Market volatility expected to continue in the week ahead with Presidential debate and jobs report

Stock market volatility, with sharp ups, downs and reversals, is likely to be the norm again in the week ahead, as investors await Friday’s jobs report and watch headlines from Washington and the presidential debate.

Expectations remain low for a stimulus package from Congress, but as economists downgrade their view of fourth quarter growth because of a lack of further federal virus aid, investors are again looking for some guidance from Washington. The election is likely to be a market focus in the week ahead, as the first presidential debate takes place between President Donald Trump and former vice president Joe Biden Tuesday night.

Stocks were very volatile in the past week, but the S&P 500  ended the week at 3,298, down just 0.6% for the week. For the month of September, it is down about 5.8%.

“We’re really seeing now a typical September, but under the hood we’re seeing what is potentially a rotation from the large tech stocks to a broader pool of stocks,” said Don Townswick, director of equities strategy for Conning. He expects tech to remain a favorite after the shakeout, and the market tone could change in October if earnings results are good and company outlooks are positive.

“I think that tends to turn things around,” he said.

Economists expect the much anticipated September employment report, the last before the election, to show a slower pace of job growth than in August. The consensus forecast is for 920,000 nonfarm payrolls, from 1.37 million in August, according to Refinitiv.

The unemployment rate is expected to drop to 8.2% from 8.4%. JP Morgan economists said they expect job growth to continue, but they also said the lack of stimulus and aid to the unemployed could slow  consumer spending. They reduced their forecast for fourth quarter GDP growth to 2.5% from 3.5% Thursday.

Election watch

Michael Schumacher, director of rate strategy at Wells Fargo, said the debate may have more potential to move the market than the jobs report. “Most people talk about these things and get all fired up and nothing happens, but this is such a weird year… This seems like the first big shot to see these guy in action. We think it’s a big event,” he said.

Schumacher said if Trump is perceived to win, and his chances rise in prediction markets by several points, there could be a positive move in risk markets and the bond market could sell off, sending yields higher. Trump is perceived as better for stocks and the economy, and Biden is expected to push for higher taxes and more regulation, he said.

“We think that pushes the 10-year yield up to 75 or 80 basis points,” he said. The 10-year has been locked in a range below 0.70% and was at 0.65% Friday.

“If Biden wins, then the debate is risk off. Then Trump’s chances of winning probably go to 40%, maybe lower. Then the 10-year yield goes to 0.60%,” he said.

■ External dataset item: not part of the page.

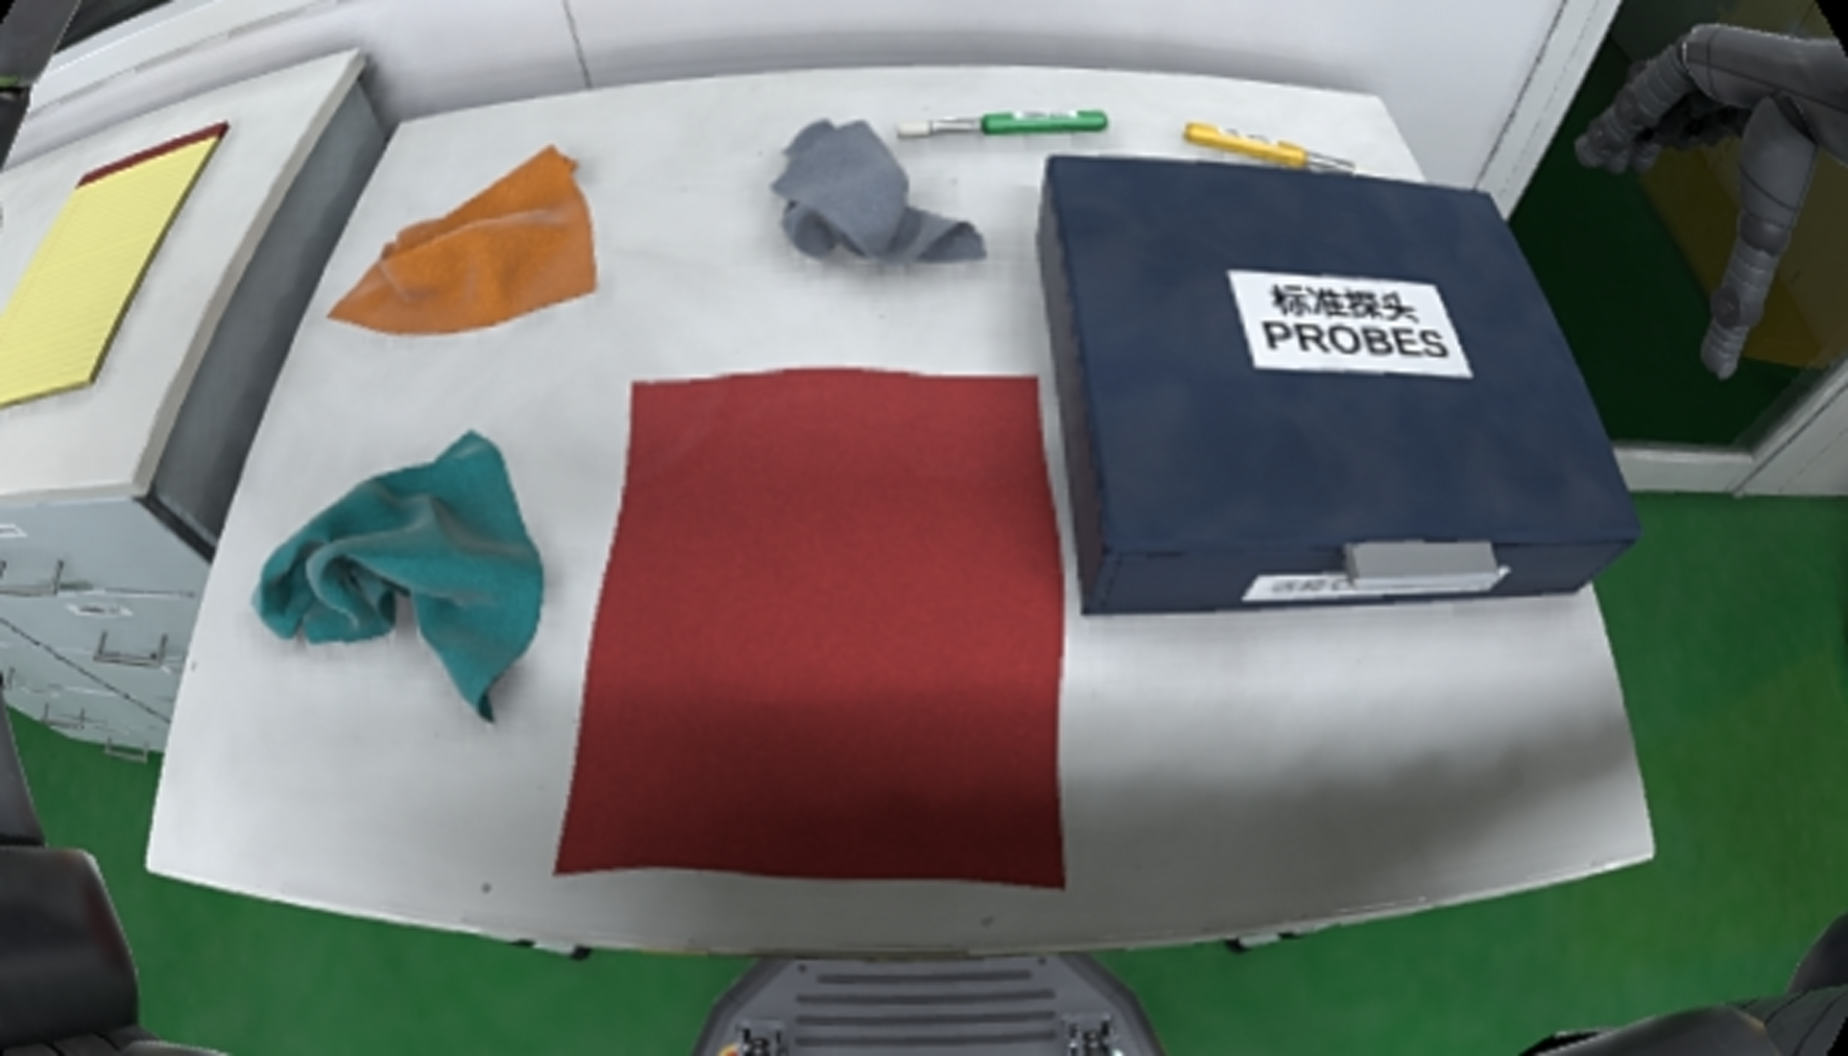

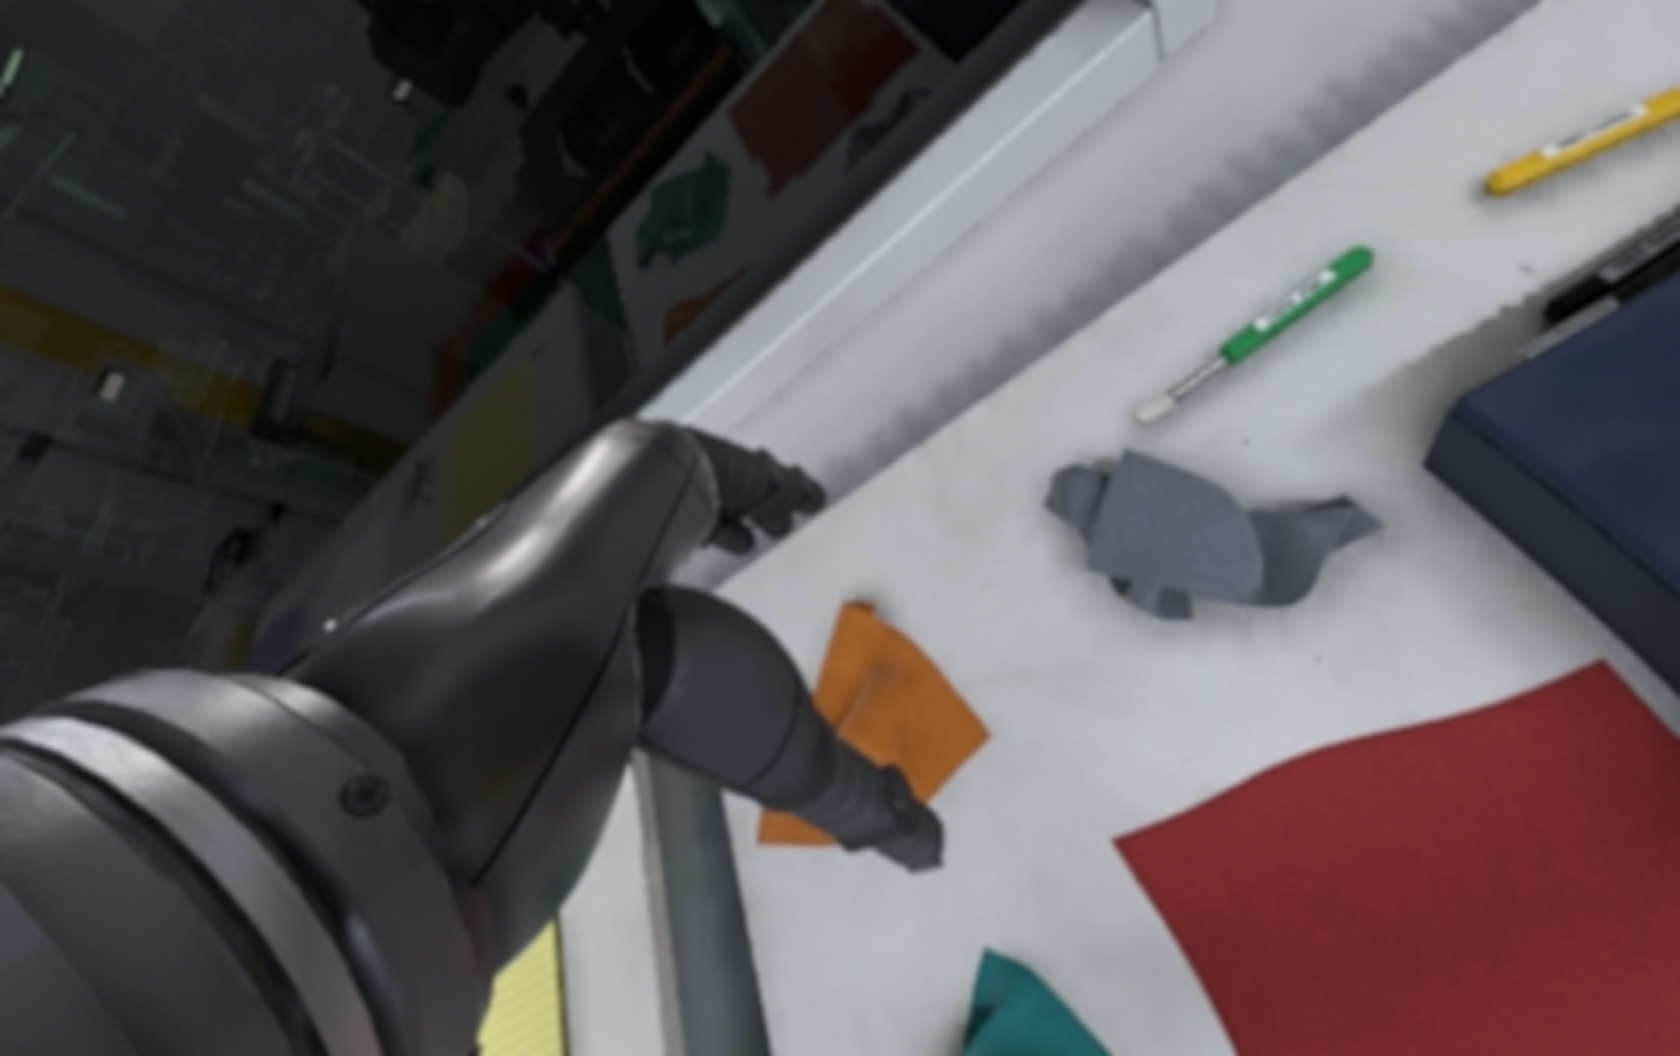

The market was also expected to be volatile in the coming week because of month-end and quarter-end rebalancing, but Schumacher said the stock market sell-off has taken some of the pressure off of the need to realign portfolios and he expects about $9 billion to move into bonds for rebalancing. 

Before the earnings period starts in the second week of October, the market is likely to continue to focus on what’s worrying it.

“What we have… is a lot of uncertainty related to the election, a lot of uncertainty related to stimulus,” said Townswick. He does not expect the political back and forth over the appointment of a new Supreme Court justice, following the death of Justice Ruth Bader Ginsburg, to impact the markets.

“But the stimulus and election, people can say that’s going to directly relate to earnings,” he said. Townswick said the sell-off so far is not unusual for September, historically the worst month of the year.

Among S&P 500 companies, Townswick said 70% left their forecasts unchanged or revised them higher after second quarter earnings reports, while 30% reduced them. “If third quarter earnings come in relatively strong, then we could see more revisions upward and that would tend to support the market,” he said.

Many strategists expect the S&P 500 could decline all the way to its 200-day moving average which was 3,107 on Friday. The 200-day is a widely watched momentum indicator, based on the average of the closing prices in the last 200 sessions. If the index falls below it and stays there, it’s viewed as negative for the market but it often acts as support.

“I don’t have a target, but I think if that does happen, I would say that is a normal pullback and I wouldn’t expect it to break through and tank. I would say that might be supportive,” Townswick said.

The coming week is busy in terms of economic data. Besides the jobs report, there is ISM and PMI manufacturing data Thursday. Personal income and spending data is also released Thursday.

But it is the employment data, the market is watching most closely.

Luke Tilley, chief economist at Wilmington Trust, said the weekly jobless claims data is sending a positive signal for the jobs report, but not all data matches it. The number of unemployed who have come off of state and special pandemic benefits totaled 2 million over the period between mid August and mid September, when the government collected data for Friday’s jobs report.

Tilley said he will not be so much focused on the non farm payrolls as on the number of people who say their job loss is now permanent. That number rose by 534,000 last month, to a total of 3. million. It was at 1.2 million in February

Initially when job losses mounted, many individuals expected their job loss was temporary.

“The permanent job loss is an indication of an amount of permanent scarring that’s going on in the economy,” he said. “The permanent job loss as a share of unemployment has been more rapid than the previous recessions.”